浪漫主义诗人李白这样描述古蜀国的历史:“蚕丛及鱼凫,开国何茫然。而来四万八千岁,不与秦塞通人烟”。在三星堆未被发掘之前,虚无缥缈的历史传说一直就是古蜀国历史的全部。
2001年2月8日,在成都市区西北部金沙村的施工中大量发现了象牙、铜器、玉器、石器等,将古蜀文明都带入到了新的篇章——金沙文明被发现了。
在遗址的中部,有面积约为1万平方米的人工卵石设施。乱石设施由两部分组成,一是用卵石和红烧土铺成的活动面;二是用卵石砌成的沟状遗迹,间距约2米,已暴露的长度约为150余米,由西北向东南呈弧形环绕卵石活动大型建筑区。
大型建筑区位于遗址东北部,建筑面积约一千余平方米,布局规整,呈“回”字形结构。房址均为长方形排房,长度都在20米以上,其中最大的建筑房屋长达50余米,宽近8米,有6个开间,面积在430平方米以上。
房屋的建造形式是木竹骨泥墙式,这种房屋的修筑方法是先在地上挖出房屋的基槽,然后把小圆木或小圆竹按一定距离竖立在基槽内形成墙体,然后再内外抹草拌泥,再经火的烘烤就形成了墙面。这是继承了成都平原史前城址中房屋建筑的传统修筑方式。这些大型房屋建筑不是一般人所能建造和使用的,很可能是宫殿区所在地。
从整个遗址布局上看,卵石设施的西北是宫殿区,东南是祭祀区,西南是墓地,在遗址中的位置十分重要,其上没有发现建筑遗迹,很可能是一处大型公共活动场所。
这一处大型的祭祀活动场所,面积约为1000平方米,已出土了300余件造型别致的文物外,还发现了与祭祀活动有关的遗迹17处。祭祀区规模宏大,出土珍贵文物数量之多,祭祀方式之独特,全国罕见。遗址中显示的该文化的祭祀内涵丰富,针对不同的时间和不同的对象,使用不同的祭祀物品。
祭祀用的象牙属于亚洲象,保存较好,颜色润泽鲜艳,堆放密集,极有规律地放在一起。有的象牙还被整齐地割过,其上还有人工刻画的图案,其中最大的象牙长达1.5米。祭祀用的野猪獠牙和鹿角堆放面积近50平方米,獠牙无一例外都是选择的野猪的下犬齿。祭祀用的石器,倾斜摆放,层层叠压,成片分布。祭祀用的卜甲均为龟腹甲,上有密集的灼痕,其中最大的一块卜甲长达59厘米,是中华卜甲之最。

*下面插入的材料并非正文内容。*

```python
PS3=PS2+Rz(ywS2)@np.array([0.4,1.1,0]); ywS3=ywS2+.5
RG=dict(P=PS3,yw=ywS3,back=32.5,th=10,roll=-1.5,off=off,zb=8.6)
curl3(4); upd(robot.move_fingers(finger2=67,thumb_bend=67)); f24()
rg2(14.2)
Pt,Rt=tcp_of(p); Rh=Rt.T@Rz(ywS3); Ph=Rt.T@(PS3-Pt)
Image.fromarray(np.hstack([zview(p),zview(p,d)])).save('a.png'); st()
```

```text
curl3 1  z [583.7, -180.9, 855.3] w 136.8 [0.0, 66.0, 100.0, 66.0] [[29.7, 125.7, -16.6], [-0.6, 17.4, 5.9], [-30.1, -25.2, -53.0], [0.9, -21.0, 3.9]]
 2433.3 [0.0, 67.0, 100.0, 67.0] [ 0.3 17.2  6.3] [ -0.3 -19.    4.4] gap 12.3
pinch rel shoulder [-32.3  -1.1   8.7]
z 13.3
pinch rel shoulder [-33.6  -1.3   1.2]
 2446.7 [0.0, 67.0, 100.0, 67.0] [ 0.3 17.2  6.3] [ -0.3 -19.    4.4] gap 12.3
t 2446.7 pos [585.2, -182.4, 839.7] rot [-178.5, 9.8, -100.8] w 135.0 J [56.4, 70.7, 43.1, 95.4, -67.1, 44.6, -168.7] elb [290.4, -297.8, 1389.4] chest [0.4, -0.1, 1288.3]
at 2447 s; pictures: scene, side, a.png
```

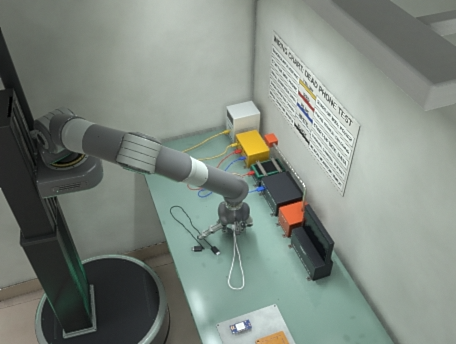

在金沙遗址各个发掘地点还出土了数以万计的日常生活用器——主要是陶器类,以夹砂灰陶和泥质灰陶为主,还有一些泥质黑皮陶。制陶方法多为轮制,少量手制,其区分方式主要依靠手制的器物不太规整。陶器以素面为主,装饰较少,通常以绳纹、弦纹为主,还有的使用了镂空技法。
器型主要有小平底罐、高柄豆、高柄杯形器、高颈罐、圈足罐、尖底盏、尖底杯、瓮等,其中尖底器是这一时期的典型代表。金沙遗址的陶器一方面反映出它的文化与三星堆有一定的承袭关系,另一方面又有自身的特点。除了陶器以外还出土了一定数量的石工具,有斧、凿和纺轮等,石质工具制作较为精细,器表光滑。
金沙遗址的发现证明了成都作为都邑并不始于文献记载的战国时期蜀开明王第九世君王,它至迟在商代晚期就已经成为成都平原的政治、经济、文化中心。据此推测,成都的城市最初是在今市区的西北,后由西北向东南逐渐移动和发展,到了唐代末期才发展到两江交汇处。
金沙遗址的发现把成都建城史推前3000年前,极大地丰富了这座历史文化名城的内涵。金沙遗址的发现对于建立和完善先秦时期成都平原考古学文化系列,深入探索三星堆文化的继承与发展等问题,提供了不可多得的实物资料。